Sriram Panyam 00:05:42 A government organization in Germany might have strict demands that all instances of Slack are running physically in three or four locations in Germany. So you need to ensure that happens. And again, a lot of the innovation doesn’t just come from the user interface. Those are premium things. There are customer features that do get rolled out, but these kind of compliance enterprise business needs being taken care of is a primary motivation for the innovation. And also the usage scale varies. I think WhatsApp customary competitive offering to Slack, again, not in the same thing, I think does, has about a billion daily active users each sending a thousand, 10,000 messages. I mean, maybe that’s messages a day and they have to be globally available. Like I would have a WhatsApp instance. I would log into WhatsApp, for example, chatting with my family all the way in India or Australia.

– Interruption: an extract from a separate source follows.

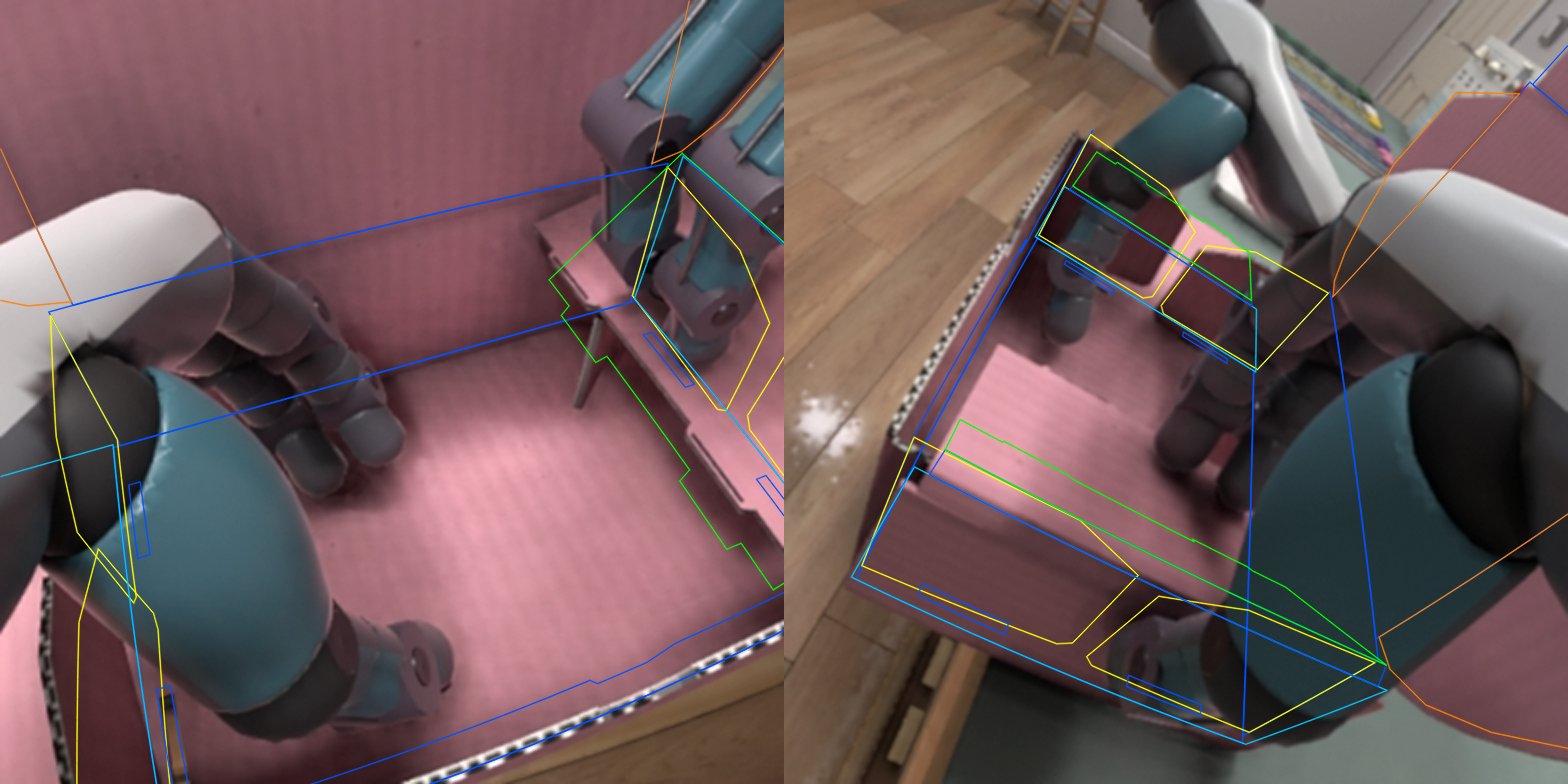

Sriram Panyam 00:06:39 And they all have to be available at the same time with something that’s more enterprise like Slack or Slack’s. Enterprise offering those particular global demands could be softened. I might require that my employees are all based in a single geography. So as long as they communicate, I’m good. So these are some of the things that differentiate SaaS versus your traditional consumer offerings and how you build the teams around this. Those are influenced how you build your stack around this that has influenced how you look at metrics, how you look at your product, road mapping, how you look at, I wouldn’t even say culture, like your team culture, all that’s influenced. So that’s why SaaS offerings themselves, SaaS as a business model is growing quite fast. And will be doing so for the next foreseeable future. I think, and these stats keep changing all the time. An interesting stat I found was that in US alone, the SaaS market is around half a trillion annually. And globally, there are between 25 and 50K SaaS companies that are offering various centers services to various enterprises.